Today, the Shore Club is the only one left standing of its kind, and is widely considered to be Nova Scotia’s “last great dance hall.” Rhys credits that survival to adaptation. When musical tastes shifted in the 1960s, the venue moved from big-band orchestras into rock and roll, forging longlasting ties with performers that have defined Atlantic Canadian music for each generation since.

Shows by Matt Minglewood, who played the venue for nearly six decades, and 21-year veteran Matt Mays have become destination events, drawing audiences back year after year.

Programming is designed to deliberately attract different audiences. That means balancing long-time acts with newer performers, while maintaining what Luke describes as a multi-generational appeal. “We can’t ask the same people to come every single week,” says Luke.

This season, which opens with the first dance on May 2, has not only local favourites, like Joel Plaskett Emergency, Lennie Gallant, Classified, but national stars as well, such as Sam Roberts Band and The Arkells.

Luke estimates only about a quarter of patrons on a typical night are local, with many tourists coming from around the country and beyond – making the Shore Club part of their Nova Scotia getaway. That destination draw has helped insulate the business from relying on a small rural market, while turning the Shore Club into something broader than a local institution.

Traditional Saturday-night dances remain the core product. Alongside them are advance-ticketed concerts, many of which sell out. That two-pronged model of dances and suppers has helped sustain the operation through ups and downs.

“The lobster suppers are our bread and butter,” Luke says. “The music side is what we’re known for.”

Like many hospitality operators, the Harnishes face rising food and labour costs, volatile lobster prices and uncertainty over whether higher travel costs could affect visitor demand. Yet the scale of the business is significant, especially given its rural surroundings. On busy nights, the lobster suppers can serve 250 to 300 diners over a few hours, while concerts may draw roughly double that. In season, the operation employs about 50 people across food service, grounds, maintenance and entertainment production — making it a significant source of jobs in a community of under 700.

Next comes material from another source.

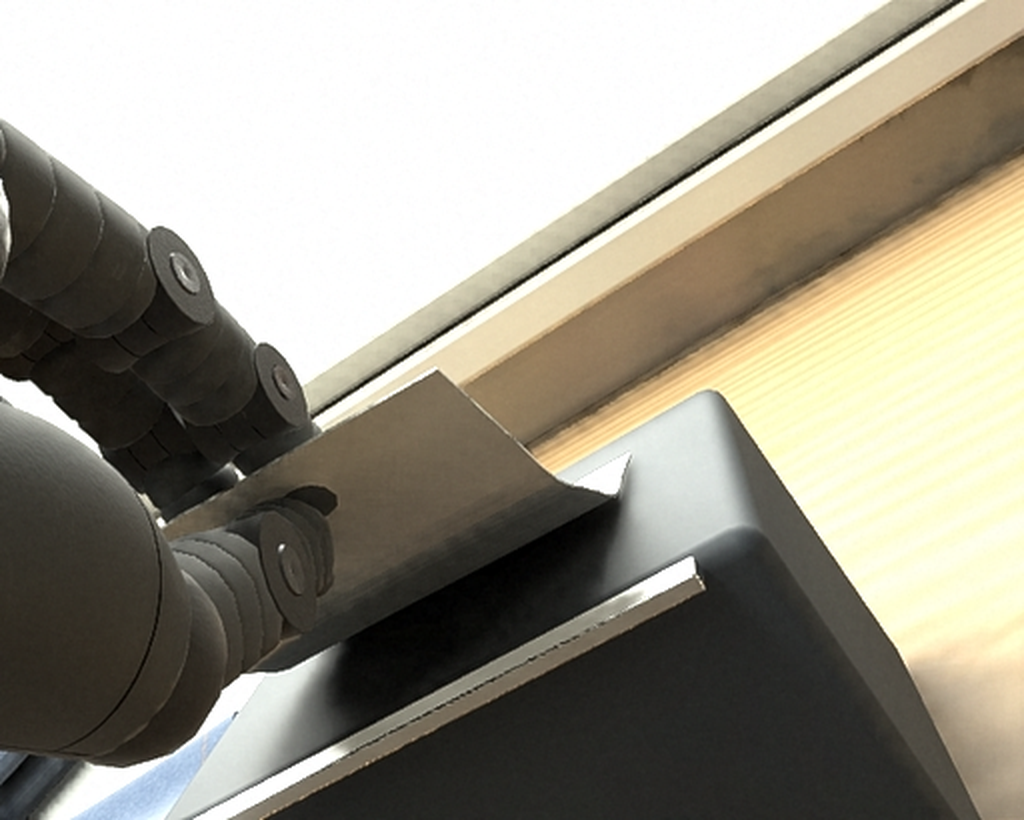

That operational complexity has grown as the fourth generation has put its stamp on the company.

Interior of a club (the Shore Club) with concert goers—arms in the air—enjoying the music
Where guests were once instructed to arrive in couples, wearing suitable semi-formal attire, modern entertainment at the Shore Club regularly features classic and contemporary rock. (Submitted photo)

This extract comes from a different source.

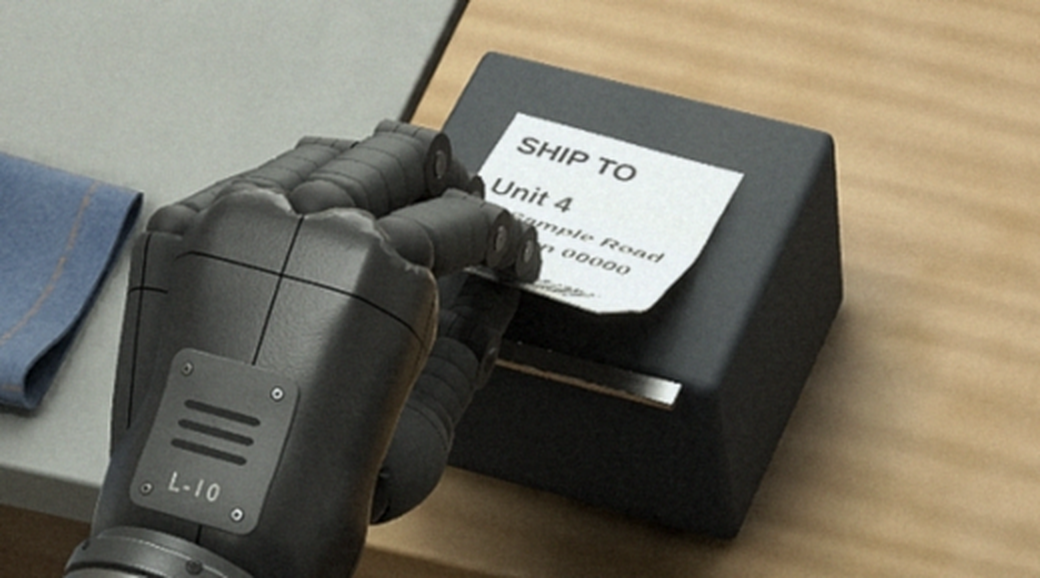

Since Luke stepped into ownership, the Shore Club has added more live shows, launched an updated outdoor concert format and opened the Lobster Pot, a new deck restaurant with expanded food offerings.

But growth has been approached as expansion around the core business, not a departure from it. “It’s really honouring the tradition,” Luke says, “to stay within the boundaries of what our niche market is.”

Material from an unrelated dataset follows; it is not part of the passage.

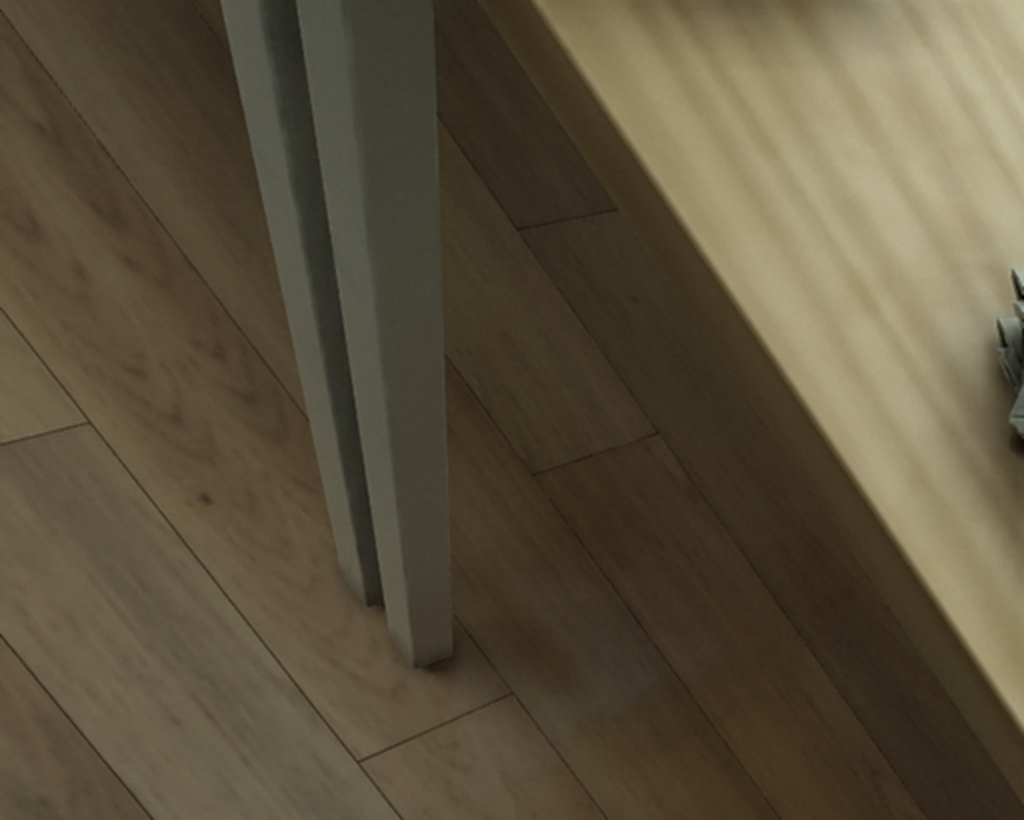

For Luke, succession is about positioning the legacy business to endure. “I certainly want to see year 100,” he says.

That ambition extends beyond the family enterprise, he adds, to drawing people to Hubbards and contributing to the community and broader local economy. That sense of stewardship is part of what has kept performers returning.

Matt Mays calls the venue unlike anywhere else he has encountered. “In all my travels I’ve never felt a bigger feeling in a smaller place,” he says. “It’s the undeniable spirit of the Shore Club that keeps us all coming back.”

For nearly 90 years, the Harnishes have found ways to stay relevant without losing what made people come in the first place. The result is a remarkably resilient local business that’s still finding room to grow.